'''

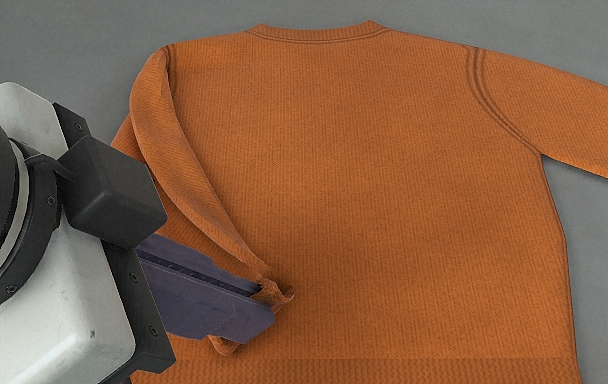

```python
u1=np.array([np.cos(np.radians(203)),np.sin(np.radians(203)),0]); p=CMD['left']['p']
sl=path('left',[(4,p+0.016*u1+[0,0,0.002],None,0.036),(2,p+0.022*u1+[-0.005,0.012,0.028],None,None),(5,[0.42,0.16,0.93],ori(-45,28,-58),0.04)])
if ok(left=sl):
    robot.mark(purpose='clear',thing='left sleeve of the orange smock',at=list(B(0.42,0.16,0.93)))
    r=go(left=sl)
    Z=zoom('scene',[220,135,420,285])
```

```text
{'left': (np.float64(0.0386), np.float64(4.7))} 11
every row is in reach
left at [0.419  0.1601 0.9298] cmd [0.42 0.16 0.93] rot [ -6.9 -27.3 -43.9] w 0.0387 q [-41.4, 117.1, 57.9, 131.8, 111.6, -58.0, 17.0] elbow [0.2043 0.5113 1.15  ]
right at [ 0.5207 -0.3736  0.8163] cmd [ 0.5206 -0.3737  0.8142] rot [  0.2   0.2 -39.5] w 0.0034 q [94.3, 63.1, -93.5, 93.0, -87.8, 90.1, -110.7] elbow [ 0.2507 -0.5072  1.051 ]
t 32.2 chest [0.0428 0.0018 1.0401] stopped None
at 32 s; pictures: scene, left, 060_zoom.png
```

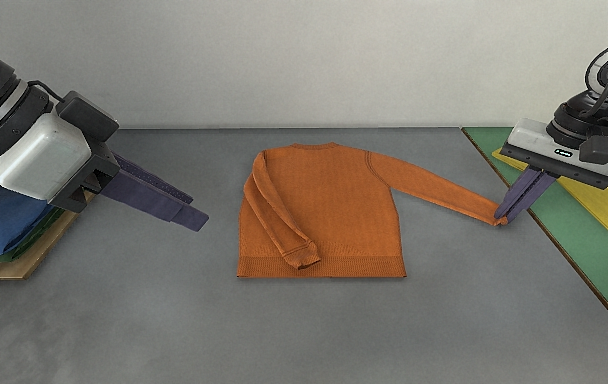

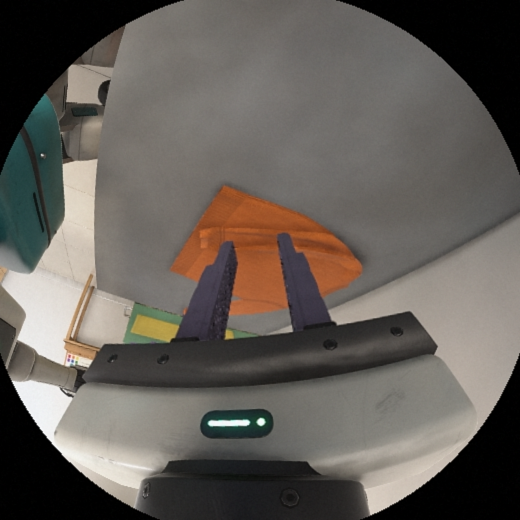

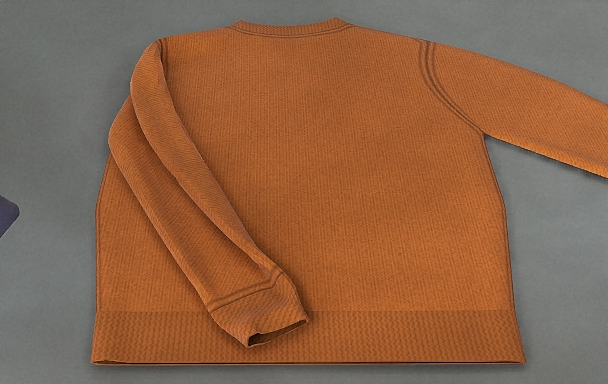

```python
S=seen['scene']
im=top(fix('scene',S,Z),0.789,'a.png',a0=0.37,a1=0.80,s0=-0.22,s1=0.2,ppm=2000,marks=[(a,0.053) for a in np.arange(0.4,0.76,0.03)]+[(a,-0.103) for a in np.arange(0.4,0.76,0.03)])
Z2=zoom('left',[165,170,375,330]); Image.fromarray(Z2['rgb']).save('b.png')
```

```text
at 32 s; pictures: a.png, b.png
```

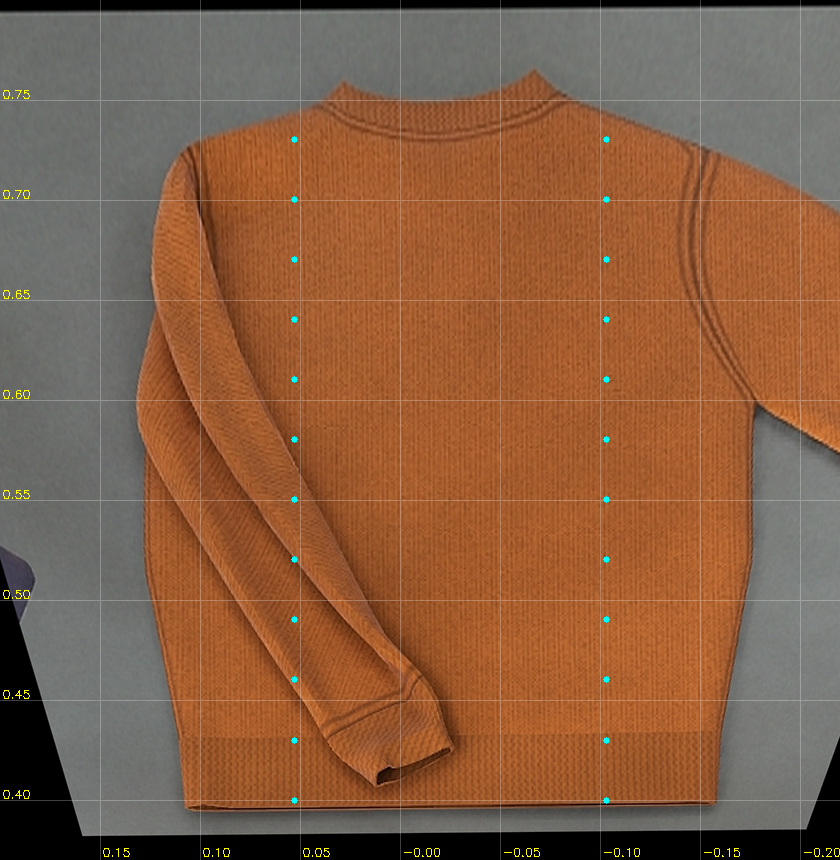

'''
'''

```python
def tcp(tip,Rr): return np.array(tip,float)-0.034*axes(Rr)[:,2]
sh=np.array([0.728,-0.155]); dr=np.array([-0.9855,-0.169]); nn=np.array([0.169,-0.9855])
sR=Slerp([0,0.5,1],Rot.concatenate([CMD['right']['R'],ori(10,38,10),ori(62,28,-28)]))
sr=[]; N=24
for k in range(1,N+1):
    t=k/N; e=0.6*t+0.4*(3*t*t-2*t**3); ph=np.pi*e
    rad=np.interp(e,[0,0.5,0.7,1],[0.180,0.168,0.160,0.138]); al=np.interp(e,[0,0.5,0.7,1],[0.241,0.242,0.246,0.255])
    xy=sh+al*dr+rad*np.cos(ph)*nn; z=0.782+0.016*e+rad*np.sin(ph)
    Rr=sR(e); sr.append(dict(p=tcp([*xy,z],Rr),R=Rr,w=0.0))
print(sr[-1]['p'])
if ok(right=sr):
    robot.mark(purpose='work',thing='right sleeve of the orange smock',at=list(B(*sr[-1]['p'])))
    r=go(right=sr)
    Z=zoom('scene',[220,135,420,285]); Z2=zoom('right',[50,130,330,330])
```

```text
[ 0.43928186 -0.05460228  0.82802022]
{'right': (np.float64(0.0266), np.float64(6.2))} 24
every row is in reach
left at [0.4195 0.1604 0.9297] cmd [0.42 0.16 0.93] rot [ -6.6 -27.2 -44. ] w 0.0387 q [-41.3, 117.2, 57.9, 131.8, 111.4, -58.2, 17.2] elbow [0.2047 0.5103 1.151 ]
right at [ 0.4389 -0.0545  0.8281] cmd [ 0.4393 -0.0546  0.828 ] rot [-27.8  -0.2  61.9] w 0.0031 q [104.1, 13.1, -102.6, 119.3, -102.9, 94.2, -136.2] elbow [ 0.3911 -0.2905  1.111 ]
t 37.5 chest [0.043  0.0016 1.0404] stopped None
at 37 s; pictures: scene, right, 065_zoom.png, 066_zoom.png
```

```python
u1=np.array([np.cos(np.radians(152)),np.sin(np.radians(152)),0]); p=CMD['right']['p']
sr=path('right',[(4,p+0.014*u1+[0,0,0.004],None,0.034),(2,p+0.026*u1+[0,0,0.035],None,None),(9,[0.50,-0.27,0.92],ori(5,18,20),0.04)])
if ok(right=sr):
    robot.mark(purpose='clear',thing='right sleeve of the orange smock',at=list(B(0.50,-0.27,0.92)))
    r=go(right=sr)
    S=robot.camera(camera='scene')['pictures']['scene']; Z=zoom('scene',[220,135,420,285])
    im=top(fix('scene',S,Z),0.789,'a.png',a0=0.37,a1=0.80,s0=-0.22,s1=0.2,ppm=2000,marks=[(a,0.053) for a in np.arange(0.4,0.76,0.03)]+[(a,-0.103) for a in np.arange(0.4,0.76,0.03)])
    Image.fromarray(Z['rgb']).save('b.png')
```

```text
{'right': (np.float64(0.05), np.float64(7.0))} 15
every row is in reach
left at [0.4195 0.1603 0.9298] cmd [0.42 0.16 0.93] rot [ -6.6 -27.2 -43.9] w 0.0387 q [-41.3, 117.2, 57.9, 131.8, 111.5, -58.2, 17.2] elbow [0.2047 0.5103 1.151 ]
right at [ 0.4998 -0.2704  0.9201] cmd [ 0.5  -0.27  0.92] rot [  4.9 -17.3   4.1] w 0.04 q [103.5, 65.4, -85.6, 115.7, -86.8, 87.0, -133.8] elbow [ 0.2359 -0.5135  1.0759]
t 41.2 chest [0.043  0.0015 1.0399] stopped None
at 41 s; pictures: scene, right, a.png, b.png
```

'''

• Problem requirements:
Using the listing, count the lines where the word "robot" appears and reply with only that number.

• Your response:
4